Women Arrive at Yale
The first university arts institution, the School of the Fine Arts, opened in 1869. It was the first Yale school open to women, who formed the majority of students in the school’s first four decades.
The First Woman to Graduate
Alice Rufie Jordan Blake received a bachelor’s in law in 1886 from Yale Law School, becoming the university’s first female graduate.
Image: American Women (Mast, Crowell, & Kirkpatrick, 1897)
Yale’s First Women Ph.D.s
Seven women received their Ph.D.s from Yale in 1894, two years after the university opened its doors to women seeking graduate degrees.
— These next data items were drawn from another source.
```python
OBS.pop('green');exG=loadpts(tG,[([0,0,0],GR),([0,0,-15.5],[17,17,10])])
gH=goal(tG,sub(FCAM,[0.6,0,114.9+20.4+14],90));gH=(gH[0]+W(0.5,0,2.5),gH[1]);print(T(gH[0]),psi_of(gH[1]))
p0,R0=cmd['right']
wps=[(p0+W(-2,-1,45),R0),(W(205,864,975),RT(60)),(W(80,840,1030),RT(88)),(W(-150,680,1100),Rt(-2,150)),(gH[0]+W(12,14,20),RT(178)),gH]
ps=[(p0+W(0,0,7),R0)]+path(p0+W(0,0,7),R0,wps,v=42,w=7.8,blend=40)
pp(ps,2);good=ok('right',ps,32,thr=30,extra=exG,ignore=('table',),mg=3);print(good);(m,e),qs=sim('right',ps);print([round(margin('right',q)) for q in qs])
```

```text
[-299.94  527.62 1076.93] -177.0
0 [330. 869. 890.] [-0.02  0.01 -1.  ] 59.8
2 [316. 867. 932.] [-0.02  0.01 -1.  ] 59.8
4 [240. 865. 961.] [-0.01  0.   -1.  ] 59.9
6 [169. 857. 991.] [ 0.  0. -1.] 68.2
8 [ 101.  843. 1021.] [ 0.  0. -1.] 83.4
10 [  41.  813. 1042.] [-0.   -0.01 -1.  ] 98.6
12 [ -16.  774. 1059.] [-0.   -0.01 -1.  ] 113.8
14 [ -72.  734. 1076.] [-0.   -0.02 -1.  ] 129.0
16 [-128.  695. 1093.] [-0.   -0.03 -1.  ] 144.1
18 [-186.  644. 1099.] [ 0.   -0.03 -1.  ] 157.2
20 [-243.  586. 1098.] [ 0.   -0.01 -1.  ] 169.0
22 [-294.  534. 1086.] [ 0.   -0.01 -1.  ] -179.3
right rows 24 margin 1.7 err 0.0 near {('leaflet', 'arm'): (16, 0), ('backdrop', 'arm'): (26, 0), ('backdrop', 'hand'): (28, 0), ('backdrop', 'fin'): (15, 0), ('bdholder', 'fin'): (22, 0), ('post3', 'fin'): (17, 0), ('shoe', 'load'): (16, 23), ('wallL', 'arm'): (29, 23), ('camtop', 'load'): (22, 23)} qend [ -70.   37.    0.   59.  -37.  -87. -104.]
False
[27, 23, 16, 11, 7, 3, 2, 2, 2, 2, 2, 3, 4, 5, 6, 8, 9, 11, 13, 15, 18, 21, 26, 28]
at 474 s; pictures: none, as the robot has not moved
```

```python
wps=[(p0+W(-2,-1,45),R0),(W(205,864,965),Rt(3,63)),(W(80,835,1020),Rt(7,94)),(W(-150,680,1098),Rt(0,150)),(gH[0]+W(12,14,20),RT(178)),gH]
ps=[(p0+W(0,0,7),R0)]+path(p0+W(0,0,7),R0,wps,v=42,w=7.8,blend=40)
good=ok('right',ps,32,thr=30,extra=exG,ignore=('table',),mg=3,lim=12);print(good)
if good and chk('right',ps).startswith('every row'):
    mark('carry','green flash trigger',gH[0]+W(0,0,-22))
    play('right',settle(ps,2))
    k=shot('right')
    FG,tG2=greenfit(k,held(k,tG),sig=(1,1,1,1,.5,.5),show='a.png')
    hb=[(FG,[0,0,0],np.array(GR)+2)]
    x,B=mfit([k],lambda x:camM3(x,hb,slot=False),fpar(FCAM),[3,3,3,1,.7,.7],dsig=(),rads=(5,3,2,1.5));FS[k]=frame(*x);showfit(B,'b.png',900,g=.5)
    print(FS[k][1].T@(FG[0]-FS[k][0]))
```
“Yale Women” portrait by BrendaZlamany, 2016
Dr. Louise W. Farnam
After receiving her Ph.D. from Yale in 1916, Louise Farnam became the first woman to receive a medical degree from the School of Medicine in 1920.
Dr. Beatrix McCleary Hamburg
Beatrix McCleary Hamburg, M.D., was the first African American woman to attend the School of Medicine. After graduating in 1948, her work focused on behavioral and developmental issues among adolescents, especially minority children.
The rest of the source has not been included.